Die Beims-Siedlung – Neues Bauen zwischen Anspruch und Möglichkeit

Kreuzung Weferlinger Straße / Calvörder Straße, 1927. Foto: Stadtarchiv

Wenn 2019 der hundertjährigen Geschichte des Bauhauses gedacht wird, sollte nicht vergessen werden, dass in Magdeburg große Wohngebiete auf der Grundlage dieser avantgardistischen Haltung der 1920er Jahre realisiert wurden. Das Neue Bauen der 1920er Jahre in Magdeburg bedeutete in der Praxis die Umsetzung des sozialen Wohnungsbaus, der sich an den Bedürfnissen der Mieter orientiert, bei gleichzeitigem Festhalten an hohen gestalterischen und ästhetischen Maßstäben unter den Bedingungen starker wirtschaftlicher Beschränkungen. Keine leichte Aufgabe. Umso mehr kann man mit Stolz feststellen, dass dies hier in der Beims-Siedlung in großem Umfang gelungen ist.

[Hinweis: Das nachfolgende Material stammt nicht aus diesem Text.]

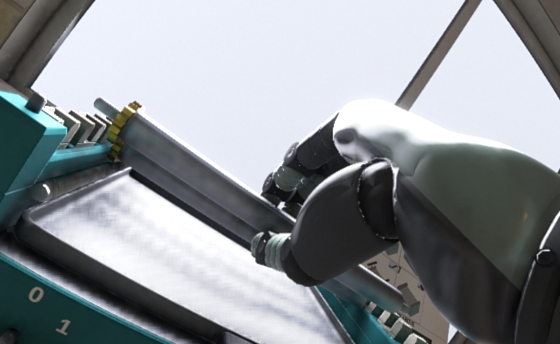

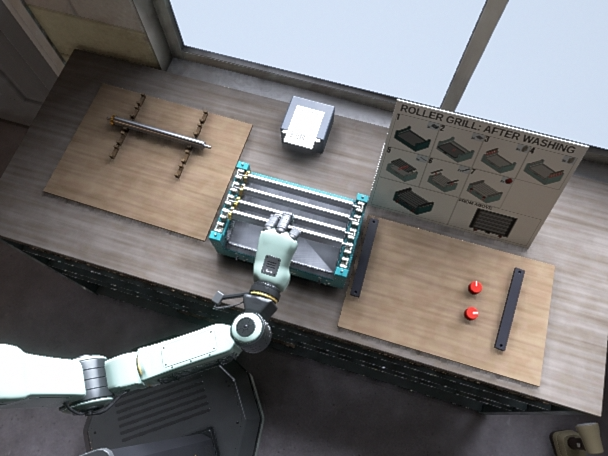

Die von 1925 bis 1929 errichtete Siedlung an der Großen Diesdorfer Straße (seit 1931 Hermann-Beims-Siedlung) wurde vom Bebauungsplan bis in die baulichen Einzelheiten hinein vom Stadterweiterungsamt, also aus einer Hand ausgeführt. Neben dem Ziel, preiswerten Wohnraum zu schaffen, stellten die Architekten eine Reform des sozialen Wohnungsbaus in den Vordergrund: keine Seitenflügel und Hinterhäuser, Hauptausrichtung der Straßen von Nord nach Süd, dreigeschossige Reihenhausbebauung, große begrünte Innenhöfe und Differenzierung von Wohn- und Erschließungsstraßen.

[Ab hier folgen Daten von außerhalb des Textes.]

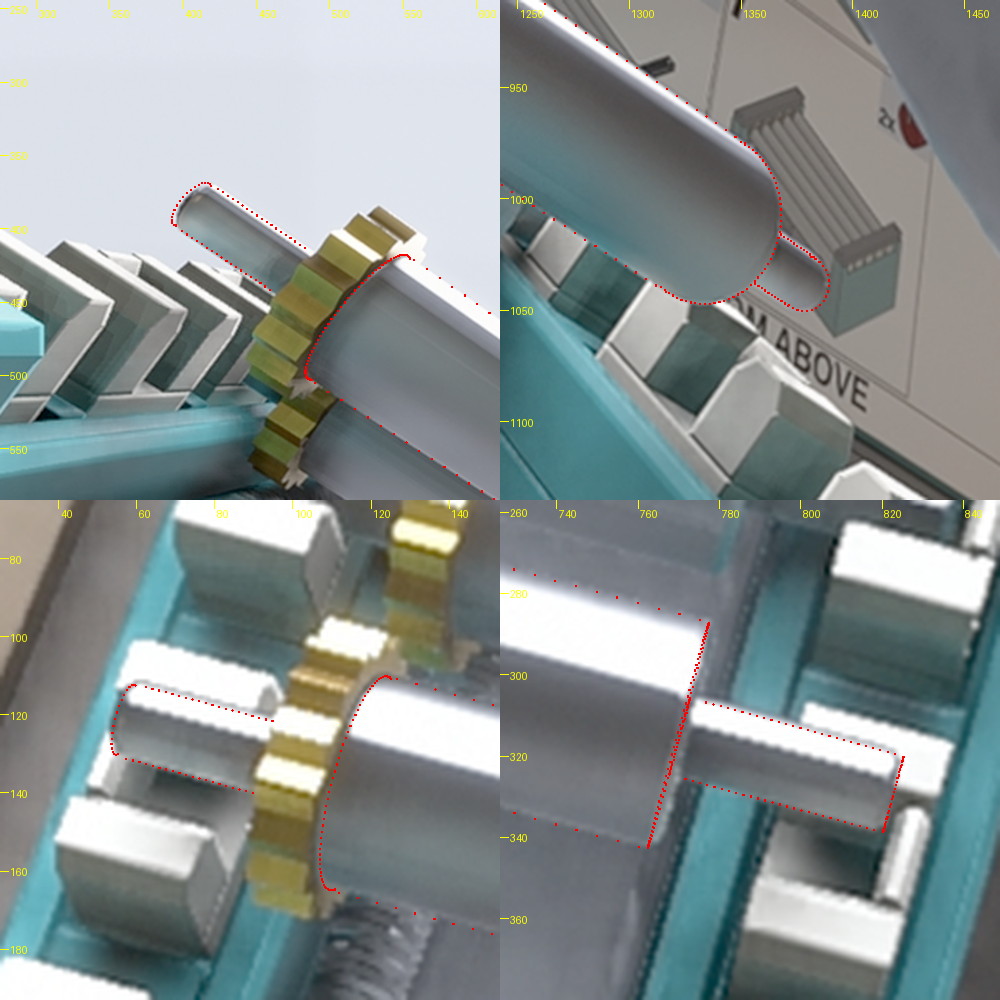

Die durchschnittliche Größe einer Wohnung in der historischen Hermann-Beims-Siedlung lag bei 63 Quadratmetern und war damit an den Anforderungen und Möglichkeiten der zwanziger Jahre orientiert. In der Entstehungszeit der Siedlung lebten vier bis fünf Personen in einer Wohnungseinheit. Alle Wohnungen sind zweiseitig orientiert, was eine gute Belichtung und Querlüftung zulässt. Der Wohnungszuschnitt ist trotz der geringen Größe günstig und durchdacht, die Zimmeraufteilung kann flexibel erfolgen. Viele Wohnungen besitzen Balkone oder Loggien.

 

Sanierter Wohnblock in der Hermann- Beims-Siedlung. Foto: N. Perner

Für alle Wohnungen war ein Bad vorgesehen, wenn auch aus Kostengründen die Badausstattung teilweise nicht sofort installiert wurde. Die Beheizung erfolgte mit Einzelöfen. Innenaufnahmen von Wohnungen aus den frühen Jahren der Siedlung gibt es nur sehr wenige. Das Bild rechts oben ist in der Wohnung des Baurates Konrad Rühl aufgenommen worden. Baurat Rühl arbeitete eng mit Johannes Göderitz am Entwurf der Hermann-Beims-Siedlung zusammen. Von 1923 bis 1928 war er Magistratsbaurat im Dezernat für Städtebau in Magdeburg. Die stilvolle Einrichtung seiner Wohnung ist sicher nicht beispielgebend für die typische Ausstattung der 1920er Jahre.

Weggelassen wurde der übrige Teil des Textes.